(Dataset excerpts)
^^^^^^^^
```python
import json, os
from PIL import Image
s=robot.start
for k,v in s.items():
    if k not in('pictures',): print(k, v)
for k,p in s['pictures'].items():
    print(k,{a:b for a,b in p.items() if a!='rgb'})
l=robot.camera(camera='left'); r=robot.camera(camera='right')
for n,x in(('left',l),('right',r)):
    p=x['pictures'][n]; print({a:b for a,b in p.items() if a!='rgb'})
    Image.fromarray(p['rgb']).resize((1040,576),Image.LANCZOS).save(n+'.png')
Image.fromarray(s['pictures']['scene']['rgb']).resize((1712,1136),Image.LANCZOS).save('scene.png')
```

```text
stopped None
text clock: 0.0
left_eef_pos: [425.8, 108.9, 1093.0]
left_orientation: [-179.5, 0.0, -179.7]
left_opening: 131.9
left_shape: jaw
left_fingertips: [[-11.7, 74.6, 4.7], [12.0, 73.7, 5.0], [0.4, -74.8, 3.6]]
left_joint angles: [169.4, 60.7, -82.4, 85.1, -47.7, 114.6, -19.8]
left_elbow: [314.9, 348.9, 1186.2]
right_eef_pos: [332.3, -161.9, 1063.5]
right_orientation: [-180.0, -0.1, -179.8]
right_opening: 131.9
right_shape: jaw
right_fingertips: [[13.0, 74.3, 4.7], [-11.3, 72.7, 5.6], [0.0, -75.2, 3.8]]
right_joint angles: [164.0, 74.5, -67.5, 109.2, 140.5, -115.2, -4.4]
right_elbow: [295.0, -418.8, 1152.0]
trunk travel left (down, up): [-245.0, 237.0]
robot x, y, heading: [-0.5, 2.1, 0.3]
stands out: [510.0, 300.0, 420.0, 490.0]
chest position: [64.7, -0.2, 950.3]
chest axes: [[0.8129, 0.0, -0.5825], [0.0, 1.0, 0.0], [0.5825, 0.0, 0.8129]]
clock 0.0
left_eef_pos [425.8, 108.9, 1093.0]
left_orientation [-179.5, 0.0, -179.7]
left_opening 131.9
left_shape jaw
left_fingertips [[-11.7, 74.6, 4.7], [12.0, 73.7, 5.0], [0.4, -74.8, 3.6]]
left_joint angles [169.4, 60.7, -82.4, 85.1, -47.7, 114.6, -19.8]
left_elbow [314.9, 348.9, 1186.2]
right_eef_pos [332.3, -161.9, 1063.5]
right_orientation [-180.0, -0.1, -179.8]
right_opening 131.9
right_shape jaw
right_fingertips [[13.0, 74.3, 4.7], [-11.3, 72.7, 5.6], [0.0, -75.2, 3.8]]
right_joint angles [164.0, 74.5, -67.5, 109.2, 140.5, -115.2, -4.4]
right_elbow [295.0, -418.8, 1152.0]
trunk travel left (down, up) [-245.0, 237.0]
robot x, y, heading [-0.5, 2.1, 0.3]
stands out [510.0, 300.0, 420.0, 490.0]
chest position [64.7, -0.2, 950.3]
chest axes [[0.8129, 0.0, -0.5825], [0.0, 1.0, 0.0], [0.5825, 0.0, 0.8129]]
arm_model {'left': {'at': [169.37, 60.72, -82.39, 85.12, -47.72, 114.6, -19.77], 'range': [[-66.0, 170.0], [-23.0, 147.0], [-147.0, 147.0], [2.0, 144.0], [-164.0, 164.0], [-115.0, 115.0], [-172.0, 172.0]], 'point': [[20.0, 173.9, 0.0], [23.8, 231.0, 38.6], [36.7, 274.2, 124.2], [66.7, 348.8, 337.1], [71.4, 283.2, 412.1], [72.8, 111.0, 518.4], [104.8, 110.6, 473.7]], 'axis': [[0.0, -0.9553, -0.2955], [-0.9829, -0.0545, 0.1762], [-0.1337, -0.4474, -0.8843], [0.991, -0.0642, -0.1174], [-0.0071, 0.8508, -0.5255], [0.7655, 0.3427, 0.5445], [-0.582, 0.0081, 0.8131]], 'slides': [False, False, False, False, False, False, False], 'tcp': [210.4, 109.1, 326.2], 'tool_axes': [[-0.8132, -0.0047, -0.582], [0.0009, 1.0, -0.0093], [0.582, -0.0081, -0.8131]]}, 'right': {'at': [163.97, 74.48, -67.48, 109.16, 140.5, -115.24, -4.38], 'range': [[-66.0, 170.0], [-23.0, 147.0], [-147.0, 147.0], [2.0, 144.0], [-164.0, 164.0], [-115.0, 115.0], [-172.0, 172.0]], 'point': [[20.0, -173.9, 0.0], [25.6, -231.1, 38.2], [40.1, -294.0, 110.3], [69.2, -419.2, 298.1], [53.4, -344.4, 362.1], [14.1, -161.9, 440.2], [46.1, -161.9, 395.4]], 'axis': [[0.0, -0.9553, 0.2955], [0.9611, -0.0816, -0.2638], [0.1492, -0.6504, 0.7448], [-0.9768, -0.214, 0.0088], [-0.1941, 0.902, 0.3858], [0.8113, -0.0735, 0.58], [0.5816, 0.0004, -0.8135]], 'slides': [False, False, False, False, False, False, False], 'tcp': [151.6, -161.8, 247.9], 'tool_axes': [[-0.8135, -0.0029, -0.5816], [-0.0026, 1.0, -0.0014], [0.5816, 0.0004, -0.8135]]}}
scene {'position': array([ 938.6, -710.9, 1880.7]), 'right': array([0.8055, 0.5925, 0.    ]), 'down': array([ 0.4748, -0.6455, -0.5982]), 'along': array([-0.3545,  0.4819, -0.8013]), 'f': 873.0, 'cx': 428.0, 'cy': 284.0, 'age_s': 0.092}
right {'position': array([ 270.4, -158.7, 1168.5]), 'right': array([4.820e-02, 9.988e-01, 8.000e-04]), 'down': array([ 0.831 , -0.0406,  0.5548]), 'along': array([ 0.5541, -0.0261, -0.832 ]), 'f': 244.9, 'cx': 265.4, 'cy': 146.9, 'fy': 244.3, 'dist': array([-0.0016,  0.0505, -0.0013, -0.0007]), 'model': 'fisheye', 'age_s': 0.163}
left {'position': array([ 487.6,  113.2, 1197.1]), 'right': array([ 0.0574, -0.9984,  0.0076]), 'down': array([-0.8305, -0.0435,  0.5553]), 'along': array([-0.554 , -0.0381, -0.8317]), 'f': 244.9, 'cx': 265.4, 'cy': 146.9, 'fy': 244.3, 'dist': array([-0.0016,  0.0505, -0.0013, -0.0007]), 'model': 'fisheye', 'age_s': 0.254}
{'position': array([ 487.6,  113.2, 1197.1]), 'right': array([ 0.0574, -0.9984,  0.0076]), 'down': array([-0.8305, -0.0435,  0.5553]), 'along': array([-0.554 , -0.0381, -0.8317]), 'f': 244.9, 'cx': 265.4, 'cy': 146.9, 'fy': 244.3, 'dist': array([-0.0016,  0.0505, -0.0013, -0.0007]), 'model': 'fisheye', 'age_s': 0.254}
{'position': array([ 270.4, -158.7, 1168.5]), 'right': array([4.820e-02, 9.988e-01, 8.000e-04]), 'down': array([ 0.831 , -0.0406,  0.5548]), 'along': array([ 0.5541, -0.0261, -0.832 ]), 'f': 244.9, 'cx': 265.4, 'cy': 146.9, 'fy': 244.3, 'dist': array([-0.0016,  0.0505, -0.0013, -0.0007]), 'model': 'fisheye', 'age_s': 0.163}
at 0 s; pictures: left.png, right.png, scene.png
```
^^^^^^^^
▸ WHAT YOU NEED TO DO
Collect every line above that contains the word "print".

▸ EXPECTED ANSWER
    if k not in('pictures',): print(k, v)
    print(k,{a:b for a,b in p.items() if a!='rgb'})
    p=x['pictures'][n]; print({a:b for a,b in p.items() if a!='rgb'})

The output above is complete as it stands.